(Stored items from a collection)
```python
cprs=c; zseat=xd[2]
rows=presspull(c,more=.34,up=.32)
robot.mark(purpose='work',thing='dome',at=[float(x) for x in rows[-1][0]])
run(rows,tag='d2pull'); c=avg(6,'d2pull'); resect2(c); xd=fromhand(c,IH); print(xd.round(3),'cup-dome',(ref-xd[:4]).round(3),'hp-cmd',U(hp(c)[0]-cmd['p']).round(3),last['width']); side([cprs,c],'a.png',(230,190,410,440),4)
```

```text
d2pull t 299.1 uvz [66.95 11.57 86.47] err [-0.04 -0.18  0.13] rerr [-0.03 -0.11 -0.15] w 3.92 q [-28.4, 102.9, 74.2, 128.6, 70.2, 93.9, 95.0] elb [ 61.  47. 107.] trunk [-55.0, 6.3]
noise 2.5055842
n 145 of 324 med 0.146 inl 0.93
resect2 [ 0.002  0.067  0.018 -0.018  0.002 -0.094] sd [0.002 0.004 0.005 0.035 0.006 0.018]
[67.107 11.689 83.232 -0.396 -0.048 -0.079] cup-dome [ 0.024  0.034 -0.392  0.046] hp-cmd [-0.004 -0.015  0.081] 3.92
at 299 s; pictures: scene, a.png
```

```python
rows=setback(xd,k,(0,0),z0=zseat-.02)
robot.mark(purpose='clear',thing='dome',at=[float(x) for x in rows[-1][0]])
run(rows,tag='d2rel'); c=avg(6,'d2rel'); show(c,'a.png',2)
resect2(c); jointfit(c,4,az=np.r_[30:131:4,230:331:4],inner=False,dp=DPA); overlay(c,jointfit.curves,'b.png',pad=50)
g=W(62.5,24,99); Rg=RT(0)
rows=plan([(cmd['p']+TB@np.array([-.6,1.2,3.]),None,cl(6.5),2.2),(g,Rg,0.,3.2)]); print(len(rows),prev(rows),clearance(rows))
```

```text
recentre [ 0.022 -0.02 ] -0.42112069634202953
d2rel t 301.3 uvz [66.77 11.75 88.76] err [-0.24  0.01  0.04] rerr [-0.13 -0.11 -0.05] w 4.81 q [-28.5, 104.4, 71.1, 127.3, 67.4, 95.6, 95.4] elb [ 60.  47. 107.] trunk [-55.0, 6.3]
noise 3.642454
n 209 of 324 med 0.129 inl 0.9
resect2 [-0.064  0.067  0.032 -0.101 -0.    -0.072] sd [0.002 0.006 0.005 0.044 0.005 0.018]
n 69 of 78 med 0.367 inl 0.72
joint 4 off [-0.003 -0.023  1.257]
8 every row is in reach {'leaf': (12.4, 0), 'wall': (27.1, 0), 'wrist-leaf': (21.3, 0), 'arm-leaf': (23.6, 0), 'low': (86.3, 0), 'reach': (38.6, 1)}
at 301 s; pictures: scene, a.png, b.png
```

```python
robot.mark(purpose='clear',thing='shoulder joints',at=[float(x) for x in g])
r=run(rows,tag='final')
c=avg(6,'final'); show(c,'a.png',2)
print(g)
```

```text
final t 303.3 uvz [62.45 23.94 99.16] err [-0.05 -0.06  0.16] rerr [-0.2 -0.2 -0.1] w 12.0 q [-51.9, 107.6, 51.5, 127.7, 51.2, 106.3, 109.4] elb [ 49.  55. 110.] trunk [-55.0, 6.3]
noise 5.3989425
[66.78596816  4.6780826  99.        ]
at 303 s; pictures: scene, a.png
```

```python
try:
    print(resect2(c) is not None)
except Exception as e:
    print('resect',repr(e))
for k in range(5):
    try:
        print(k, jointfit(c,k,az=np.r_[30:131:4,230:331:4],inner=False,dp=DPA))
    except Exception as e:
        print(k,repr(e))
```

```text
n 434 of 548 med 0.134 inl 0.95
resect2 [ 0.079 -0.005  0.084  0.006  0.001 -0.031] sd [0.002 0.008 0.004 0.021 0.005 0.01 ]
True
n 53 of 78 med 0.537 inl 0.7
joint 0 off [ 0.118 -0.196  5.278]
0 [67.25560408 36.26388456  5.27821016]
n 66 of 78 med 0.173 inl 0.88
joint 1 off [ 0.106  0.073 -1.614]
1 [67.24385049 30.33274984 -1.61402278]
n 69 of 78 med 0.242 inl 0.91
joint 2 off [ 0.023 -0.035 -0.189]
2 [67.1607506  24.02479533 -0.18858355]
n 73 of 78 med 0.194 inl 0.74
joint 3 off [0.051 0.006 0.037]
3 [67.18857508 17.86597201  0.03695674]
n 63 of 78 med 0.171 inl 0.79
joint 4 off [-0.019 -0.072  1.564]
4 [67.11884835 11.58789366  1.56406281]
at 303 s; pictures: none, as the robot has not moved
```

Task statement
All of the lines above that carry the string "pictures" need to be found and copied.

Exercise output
at 299 s; pictures: scene, a.png
at 301 s; pictures: scene, a.png, b.png
at 303 s; pictures: scene, a.png
at 303 s; pictures: none, as the robot has not moved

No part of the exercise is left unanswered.